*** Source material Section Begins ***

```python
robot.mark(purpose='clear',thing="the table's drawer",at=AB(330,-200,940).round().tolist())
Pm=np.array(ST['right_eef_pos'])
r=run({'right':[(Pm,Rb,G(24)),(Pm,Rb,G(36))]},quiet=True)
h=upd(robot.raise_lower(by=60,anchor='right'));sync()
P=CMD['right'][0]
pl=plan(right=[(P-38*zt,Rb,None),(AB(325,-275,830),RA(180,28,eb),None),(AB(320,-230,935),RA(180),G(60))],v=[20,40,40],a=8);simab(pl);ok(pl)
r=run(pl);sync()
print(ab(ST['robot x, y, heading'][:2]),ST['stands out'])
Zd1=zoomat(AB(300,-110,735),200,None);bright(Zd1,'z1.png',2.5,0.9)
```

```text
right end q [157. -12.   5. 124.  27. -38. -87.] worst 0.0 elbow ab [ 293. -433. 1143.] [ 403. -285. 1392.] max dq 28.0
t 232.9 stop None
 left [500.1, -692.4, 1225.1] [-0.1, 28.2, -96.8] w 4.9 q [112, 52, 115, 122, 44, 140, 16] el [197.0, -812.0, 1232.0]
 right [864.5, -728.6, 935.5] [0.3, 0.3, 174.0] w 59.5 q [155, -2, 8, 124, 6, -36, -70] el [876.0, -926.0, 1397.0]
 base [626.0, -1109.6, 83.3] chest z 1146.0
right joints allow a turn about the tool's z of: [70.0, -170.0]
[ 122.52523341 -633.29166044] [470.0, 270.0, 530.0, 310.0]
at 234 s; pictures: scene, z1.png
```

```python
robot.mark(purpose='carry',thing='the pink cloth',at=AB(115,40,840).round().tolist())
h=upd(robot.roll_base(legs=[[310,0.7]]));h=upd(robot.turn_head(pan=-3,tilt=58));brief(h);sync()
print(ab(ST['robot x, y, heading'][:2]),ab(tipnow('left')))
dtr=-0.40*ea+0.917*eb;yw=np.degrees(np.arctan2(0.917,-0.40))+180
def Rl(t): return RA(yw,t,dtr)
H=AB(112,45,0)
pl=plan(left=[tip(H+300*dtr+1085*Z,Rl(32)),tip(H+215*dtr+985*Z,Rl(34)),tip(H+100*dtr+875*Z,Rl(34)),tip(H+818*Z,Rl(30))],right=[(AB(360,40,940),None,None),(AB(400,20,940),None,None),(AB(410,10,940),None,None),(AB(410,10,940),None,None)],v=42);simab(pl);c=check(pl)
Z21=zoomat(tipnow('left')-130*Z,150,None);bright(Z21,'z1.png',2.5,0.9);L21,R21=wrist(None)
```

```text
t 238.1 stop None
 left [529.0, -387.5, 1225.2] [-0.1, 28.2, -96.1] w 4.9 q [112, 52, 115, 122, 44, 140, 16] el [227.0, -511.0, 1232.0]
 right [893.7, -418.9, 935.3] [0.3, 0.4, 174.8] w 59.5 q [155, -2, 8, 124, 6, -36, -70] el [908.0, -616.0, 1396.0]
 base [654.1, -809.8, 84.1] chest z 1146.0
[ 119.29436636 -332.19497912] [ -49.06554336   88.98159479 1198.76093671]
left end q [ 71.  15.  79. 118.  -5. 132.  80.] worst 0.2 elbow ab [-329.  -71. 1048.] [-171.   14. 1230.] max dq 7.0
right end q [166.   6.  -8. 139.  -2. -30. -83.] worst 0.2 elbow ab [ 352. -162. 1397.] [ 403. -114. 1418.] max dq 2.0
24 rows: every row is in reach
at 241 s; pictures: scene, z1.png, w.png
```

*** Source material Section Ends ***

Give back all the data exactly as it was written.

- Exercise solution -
```python
robot.mark(purpose='clear',thing="the table's drawer",at=AB(330,-200,940).round().tolist())
Pm=np.array(ST['right_eef_pos'])
r=run({'right':[(Pm,Rb,G(24)),(Pm,Rb,G(36))]},quiet=True)
h=upd(robot.raise_lower(by=60,anchor='right'));sync()
P=CMD['right'][0]
pl=plan(right=[(P-38*zt,Rb,None),(AB(325,-275,830),RA(180,28,eb),None),(AB(320,-230,935),RA(180),G(60))],v=[20,40,40],a=8);simab(pl);ok(pl)
r=run(pl);sync()
print(ab(ST['robot x, y, heading'][:2]),ST['stands out'])
Zd1=zoomat(AB(300,-110,735),200,None);bright(Zd1,'z1.png',2.5,0.9)
```

```text
right end q [157. -12.   5. 124.  27. -38. -87.] worst 0.0 elbow ab [ 293. -433. 1143.] [ 403. -285. 1392.] max dq 28.0
t 232.9 stop None
 left [500.1, -692.4, 1225.1] [-0.1, 28.2, -96.8] w 4.9 q [112, 52, 115, 122, 44, 140, 16] el [197.0, -812.0, 1232.0]
 right [864.5, -728.6, 935.5] [0.3, 0.3, 174.0] w 59.5 q [155, -2, 8, 124, 6, -36, -70] el [876.0, -926.0, 1397.0]
 base [626.0, -1109.6, 83.3] chest z 1146.0
right joints allow a turn about the tool's z of: [70.0, -170.0]
[ 122.52523341 -633.29166044] [470.0, 270.0, 530.0, 310.0]
at 234 s; pictures: scene, z1.png
```

```python
robot.mark(purpose='carry',thing='the pink cloth',at=AB(115,40,840).round().tolist())
h=upd(robot.roll_base(legs=[[310,0.7]]));h=upd(robot.turn_head(pan=-3,tilt=58));brief(h);sync()
print(ab(ST['robot x, y, heading'][:2]),ab(tipnow('left')))
dtr=-0.40*ea+0.917*eb;yw=np.degrees(np.arctan2(0.917,-0.40))+180
def Rl(t): return RA(yw,t,dtr)
H=AB(112,45,0)
pl=plan(left=[tip(H+300*dtr+1085*Z,Rl(32)),tip(H+215*dtr+985*Z,Rl(34)),tip(H+100*dtr+875*Z,Rl(34)),tip(H+818*Z,Rl(30))],right=[(AB(360,40,940),None,None),(AB(400,20,940),None,None),(AB(410,10,940),None,None),(AB(410,10,940),None,None)],v=42);simab(pl);c=check(pl)
Z21=zoomat(tipnow('left')-130*Z,150,None);bright(Z21,'z1.png',2.5,0.9);L21,R21=wrist(None)
```

```text
t 238.1 stop None
 left [529.0, -387.5, 1225.2] [-0.1, 28.2, -96.1] w 4.9 q [112, 52, 115, 122, 44, 140, 16] el [227.0, -511.0, 1232.0]
 right [893.7, -418.9, 935.3] [0.3, 0.4, 174.8] w 59.5 q [155, -2, 8, 124, 6, -36, -70] el [908.0, -616.0, 1396.0]
 base [654.1, -809.8, 84.1] chest z 1146.0
[ 119.29436636 -332.19497912] [ -49.06554336   88.98159479 1198.76093671]
left end q [ 71.  15.  79. 118.  -5. 132.  80.] worst 0.2 elbow ab [-329.  -71. 1048.] [-171.   14. 1230.] max dq 7.0
right end q [166.   6.  -8. 139.  -2. -30. -83.] worst 0.2 elbow ab [ 352. -162. 1397.] [ 403. -114. 1418.] max dq 2.0
24 rows: every row is in reach
at 241 s; pictures: scene, z1.png, w.png
```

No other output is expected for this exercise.